The Lockdown Made Me Feel Like a Bad Parent, But Nothing Could Be Further From the Truth

The coronavirus pandemic forced me to loosen up on my parenting skills and allow my toddler to get away with things I normally would reprimand her for. Turns out, I'm not alone and experts say easing up isn't something to feel guilty about.

The author's daughter.
The author's daughter. Photo: Courtesy of Caroline Chirichella

I just sat there and watched as it happened. There she was, my perfect 18-month-old daughter, drawing with her markers on our white leather chairs. I didn't even try to stop her.

In the past, I was relatively strict with my daughter and used my fair share of the word "no." So much so that it became her favorite word. Whenever she would attempt to rearrange the refrigerator or throw laundry on the floor, I reprimanded her. She needed to know what she could and couldn't do. During the pandemic, however, that all changed.

In the beginning of the strict lockdown our family followed, we held it together. But after a few weeks, I could feel myself slowly loosening up. Everything going on had me questioning my parenting skills. I turned to other parents for support and soon realized I was far from alone.

Krista Ruhe, mom of a 5-year-old, said she completely understands where I'm coming from. "I have a demanding job that required me to be on conference calls—soon video conference calls—most of the day. When [my daughter] got fussy and didn't listen, I resorted to another slippery slope of parenting: bribes."

Other parents have also loosened up on things like bedtime, wake-up time, mealtime, and screen time. "I made sure the kids get their schoolwork done in the morning, but then they are on their iPad for hours," says Dori Bussel, mom of an 11- and 9-year-old, who owns a PR consultancy and began working from home during the pandemic. "While I feel guilty that they are on screens and I'm not doing activities with them throughout the day, they have been pretty self-sufficient."

As for me, I noticed that my daughter was starting to pick up on the huge change in our lives.

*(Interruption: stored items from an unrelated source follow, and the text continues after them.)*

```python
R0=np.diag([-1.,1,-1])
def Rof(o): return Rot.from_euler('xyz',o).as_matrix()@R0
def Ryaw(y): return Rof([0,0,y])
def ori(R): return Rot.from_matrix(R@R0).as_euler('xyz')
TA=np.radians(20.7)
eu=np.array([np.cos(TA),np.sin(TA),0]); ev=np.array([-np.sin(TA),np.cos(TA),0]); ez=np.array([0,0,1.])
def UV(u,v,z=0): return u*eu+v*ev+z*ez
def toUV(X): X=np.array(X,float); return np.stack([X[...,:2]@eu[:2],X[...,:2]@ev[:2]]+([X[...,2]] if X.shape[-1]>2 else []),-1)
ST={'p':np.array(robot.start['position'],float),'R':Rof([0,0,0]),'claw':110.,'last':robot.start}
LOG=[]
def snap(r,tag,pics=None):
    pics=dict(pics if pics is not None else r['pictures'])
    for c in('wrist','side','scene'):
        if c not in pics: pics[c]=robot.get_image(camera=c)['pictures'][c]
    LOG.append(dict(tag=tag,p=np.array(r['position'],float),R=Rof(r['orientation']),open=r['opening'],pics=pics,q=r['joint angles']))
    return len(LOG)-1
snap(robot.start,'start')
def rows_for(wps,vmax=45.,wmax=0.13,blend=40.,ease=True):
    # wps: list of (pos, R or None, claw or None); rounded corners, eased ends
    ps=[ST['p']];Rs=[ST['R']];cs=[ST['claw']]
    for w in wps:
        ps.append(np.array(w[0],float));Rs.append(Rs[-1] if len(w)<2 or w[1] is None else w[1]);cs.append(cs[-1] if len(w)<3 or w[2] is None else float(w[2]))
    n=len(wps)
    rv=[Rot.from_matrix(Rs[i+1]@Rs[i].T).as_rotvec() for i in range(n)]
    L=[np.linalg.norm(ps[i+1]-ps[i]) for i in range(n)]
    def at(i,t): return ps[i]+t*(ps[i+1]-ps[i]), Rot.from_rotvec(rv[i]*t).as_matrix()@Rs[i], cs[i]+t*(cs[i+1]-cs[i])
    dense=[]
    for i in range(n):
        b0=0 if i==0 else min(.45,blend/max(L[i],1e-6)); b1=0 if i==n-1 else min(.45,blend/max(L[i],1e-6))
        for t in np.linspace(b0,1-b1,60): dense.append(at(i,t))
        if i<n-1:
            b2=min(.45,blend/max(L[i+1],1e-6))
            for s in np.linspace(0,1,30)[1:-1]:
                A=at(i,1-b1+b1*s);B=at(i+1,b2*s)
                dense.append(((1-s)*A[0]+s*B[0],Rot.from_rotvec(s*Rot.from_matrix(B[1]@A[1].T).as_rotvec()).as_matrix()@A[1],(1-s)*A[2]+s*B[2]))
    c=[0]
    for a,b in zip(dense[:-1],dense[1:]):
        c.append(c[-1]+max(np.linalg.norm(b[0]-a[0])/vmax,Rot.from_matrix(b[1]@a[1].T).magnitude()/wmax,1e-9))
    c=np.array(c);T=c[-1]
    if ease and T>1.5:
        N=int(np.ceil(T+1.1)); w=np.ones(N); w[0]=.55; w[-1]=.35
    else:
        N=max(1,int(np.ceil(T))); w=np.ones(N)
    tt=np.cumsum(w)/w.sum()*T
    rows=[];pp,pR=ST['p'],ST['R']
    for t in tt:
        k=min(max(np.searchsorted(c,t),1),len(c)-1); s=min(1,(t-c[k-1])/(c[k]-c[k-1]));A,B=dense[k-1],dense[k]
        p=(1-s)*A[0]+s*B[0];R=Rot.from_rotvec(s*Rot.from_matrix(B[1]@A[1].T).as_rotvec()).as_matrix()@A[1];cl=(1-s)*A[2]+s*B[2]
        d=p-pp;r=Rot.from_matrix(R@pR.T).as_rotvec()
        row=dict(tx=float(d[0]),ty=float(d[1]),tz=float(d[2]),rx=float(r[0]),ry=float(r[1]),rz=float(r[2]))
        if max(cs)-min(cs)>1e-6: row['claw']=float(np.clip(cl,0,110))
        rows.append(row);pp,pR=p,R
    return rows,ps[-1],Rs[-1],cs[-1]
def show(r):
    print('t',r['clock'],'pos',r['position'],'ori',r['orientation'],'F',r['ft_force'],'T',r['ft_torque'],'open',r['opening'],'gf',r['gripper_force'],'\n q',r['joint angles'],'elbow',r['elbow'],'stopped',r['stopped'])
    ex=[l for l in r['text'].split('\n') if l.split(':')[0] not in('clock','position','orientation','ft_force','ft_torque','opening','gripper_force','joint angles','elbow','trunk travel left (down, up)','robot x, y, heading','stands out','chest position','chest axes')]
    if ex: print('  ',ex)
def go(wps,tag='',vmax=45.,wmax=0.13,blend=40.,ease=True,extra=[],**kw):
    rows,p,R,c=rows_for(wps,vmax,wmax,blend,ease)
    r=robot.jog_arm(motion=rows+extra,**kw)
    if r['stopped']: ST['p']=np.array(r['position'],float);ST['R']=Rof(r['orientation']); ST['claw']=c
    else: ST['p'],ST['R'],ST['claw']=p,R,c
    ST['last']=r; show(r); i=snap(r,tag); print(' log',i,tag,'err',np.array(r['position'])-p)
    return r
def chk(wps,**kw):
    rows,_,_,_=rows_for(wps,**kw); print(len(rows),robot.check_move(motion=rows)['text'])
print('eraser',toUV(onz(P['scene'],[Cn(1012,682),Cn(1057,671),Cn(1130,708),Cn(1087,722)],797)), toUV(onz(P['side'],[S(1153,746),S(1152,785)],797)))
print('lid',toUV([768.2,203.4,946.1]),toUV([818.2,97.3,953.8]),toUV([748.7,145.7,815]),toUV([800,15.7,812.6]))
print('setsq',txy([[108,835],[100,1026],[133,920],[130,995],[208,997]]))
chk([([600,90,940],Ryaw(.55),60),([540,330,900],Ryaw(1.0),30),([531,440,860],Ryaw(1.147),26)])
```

I could sense she was having a tough time and boy, could I relate. All that mattered to me was her happiness. Hence the marker incident. I didn't want to teach her these habits. I didn't want her to grow up thinking she can do whatever she wants without consequence. But as it turns out, relaxing the rules during the pandemic isn't such a bad thing.

"I don't like to think of it as letting children get away with things, but rather realizing that in extraordinary times, we can't always follow ordinary procedures," says Rona Novick, Ph.D., clinical psychologist, dean of Azrieli Graduate School of Jewish Education and Administration at Yeshiva University, and author of Mommy, Can You Stop The Rain? "I strongly recommend being transparent about the easing up—tell your children that the typical rules are not in effect and provide a reason."

The true reason I let my daughter get away with so much during the early days of the pandemic was because I felt helpless—and that was OK. Dr. Novick pointed out that parents were forced to take on a lot more than they could handle at the moment, and it was nearly impossible to manage it all. "We cannot be creative, engaged, energetic teachers, playmates, and chefs every minute of every day," says Dr. Novick.

But I do worry sometimes that my parenting skills during the lockdown will make it harder for me long-term. Will my daughter's new behaviors become a habit? Dr. Novick doesn't think it should be an issue in the long run. "To the extent that in these difficult times we engage with our children in genuine acts of kindness, in developing habits of gratitude, then any long-term negative effects will be balanced with how we have all grown," says Dr. Novick. As parents, we should just continue to "be a reassuring, steady, loving presence" in our kids' lives, adds Dr. Novick.

In the end, I decided to accept my responsibility for my daughter's behavior when I needed to but the height of the pandemic wasn't the moment. Sometimes, parenting is about getting through the moment the best we can. I did my best during those initial months of the pandemic and as we move into a new future living with COVID-19, I know I shouldn't dwell on choices I made during a very scary and difficult time.

As long as my daughter is safe and happy, that is all that matters to me. When everything about the future was so scary and uncertain, I did what I could to make her feel safe. As her mom, that's what I'm here for—and that can never be bad parenting.